Situados en este contexto, una de las cosas que llama la atención en  El Quijote apócrifo es la eliminación de Dulcinea del Toboso, especialmente si recordamos, ya muy avanzada la segunda parte (capítulo LIX) de “el auténtico”  la defensa que de ella hace don Quijote a preguntas de don Juan “Dulcinea se está entera y mis pensamientos más firmes que nunca; las correspondencias en su sequedad antigua; su hermosura en la de una soez labradora transformada”.

Cabe preguntarse las  razones que llevaron al tal Avellaneda a semejante decisión. Bien pudiera ser para mantener la imagen de un hidalgo, loco sí, pero falto de ideales nobles. También, porqué no, por la dificultad que suponía mantener la complicada figura de Dulcinea, la creación no era suya y mantener a hidalgo y escudero ya suponía una buena dosis de ingenio.
Los preparativos para la eliminación de Dulcinea no se hacen esperar.
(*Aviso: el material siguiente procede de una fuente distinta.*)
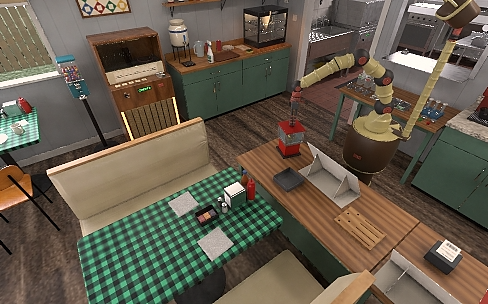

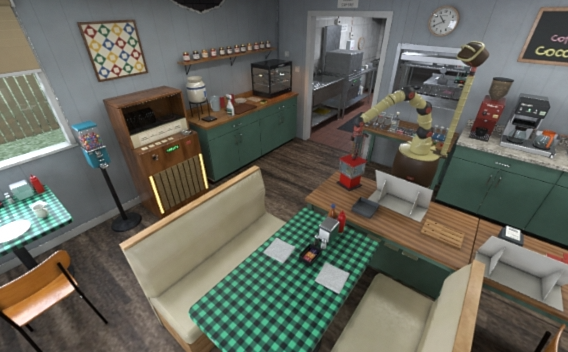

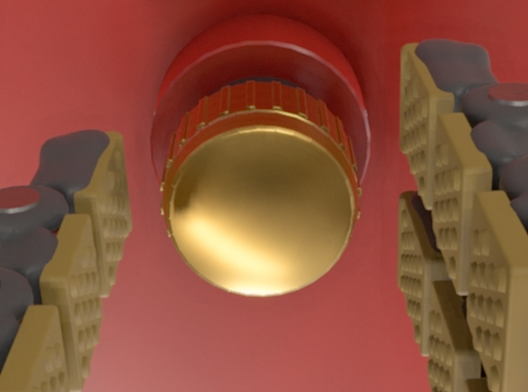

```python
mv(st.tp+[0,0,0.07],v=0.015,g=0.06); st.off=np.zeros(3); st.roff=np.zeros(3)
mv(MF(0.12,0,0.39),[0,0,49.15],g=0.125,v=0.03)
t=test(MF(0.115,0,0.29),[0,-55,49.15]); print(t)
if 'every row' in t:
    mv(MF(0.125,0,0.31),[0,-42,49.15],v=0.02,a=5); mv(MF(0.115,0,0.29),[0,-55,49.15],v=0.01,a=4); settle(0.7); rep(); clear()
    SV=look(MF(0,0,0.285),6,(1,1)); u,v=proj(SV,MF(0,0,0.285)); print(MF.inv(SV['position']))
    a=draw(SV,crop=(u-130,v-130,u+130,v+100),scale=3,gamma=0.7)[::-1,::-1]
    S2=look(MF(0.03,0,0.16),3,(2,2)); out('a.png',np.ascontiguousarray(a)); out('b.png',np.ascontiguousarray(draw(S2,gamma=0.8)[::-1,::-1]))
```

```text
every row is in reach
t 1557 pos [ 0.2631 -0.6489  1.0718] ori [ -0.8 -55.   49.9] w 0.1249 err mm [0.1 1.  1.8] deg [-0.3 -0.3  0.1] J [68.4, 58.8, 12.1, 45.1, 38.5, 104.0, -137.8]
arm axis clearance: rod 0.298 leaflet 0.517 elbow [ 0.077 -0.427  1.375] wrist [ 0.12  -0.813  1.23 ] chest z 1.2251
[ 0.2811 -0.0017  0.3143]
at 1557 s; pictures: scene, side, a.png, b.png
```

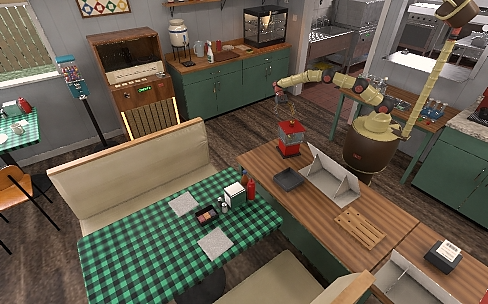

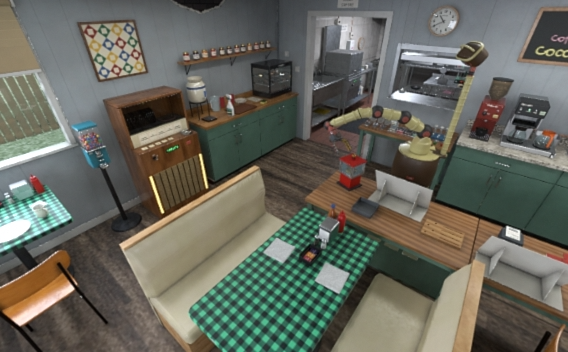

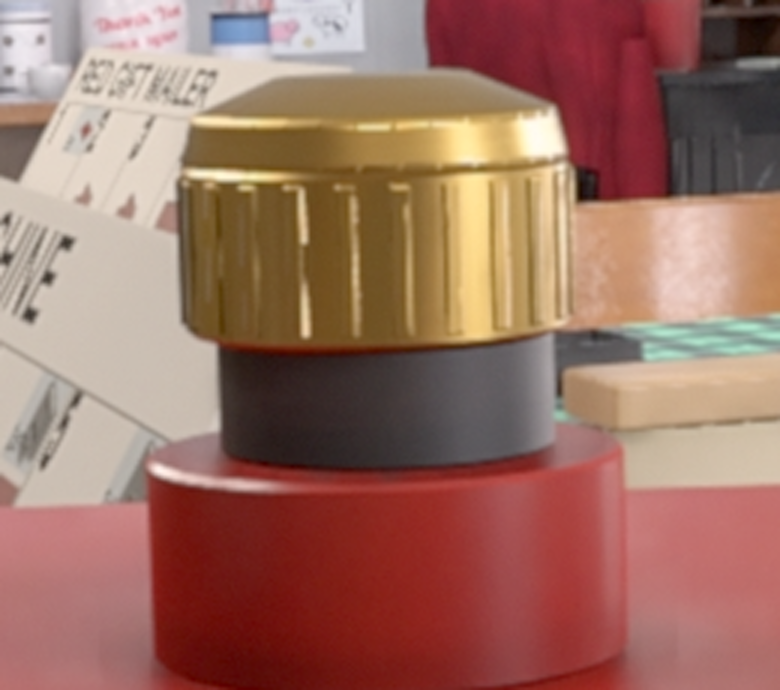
Don Quijote, inquieto por recuperar  un libro de caballería que sustituya a las lectura piadosas impuestas por el cura,  trata de convencer a Sancho para volver al “militar exercicio” y aquí, apenas iniciado el relato (capítulo II de la segunda parte del licenciado Avellaneda) se anuncia ya la eliminación: “y a ver si en otra (dama) hallo mejor fe y mayor correspondencia”. Y el comienzo de nuevas aventuras renunciando a lo irrenunciable en un caballero: una dama a quien ofrecer sus victorias. El Caballero de la triste figura es ahora El Caballero Desamorado. Sus actos pierden idealismo limitados a locuras y extravagancias.

En modo alguno es comparable Dulcinea con Bárbara. El don Quijote cervantino tiene con Dulcinea un amor idealizado y desinteresado. El Caballero Desamorado, en su desequilibrada mentalidad, ve a la reina Zenobia como una dama a la que, por las leyes de caballería, está obligado ayudar.
El licenciado Avellaneda cambia a Aldonza Lorenzo la soez labradora  por Bárbara la de la cuchillada; ideales por obligaciones; podemos hacer conjeturas pero nunca sabremos la reazón del cambio.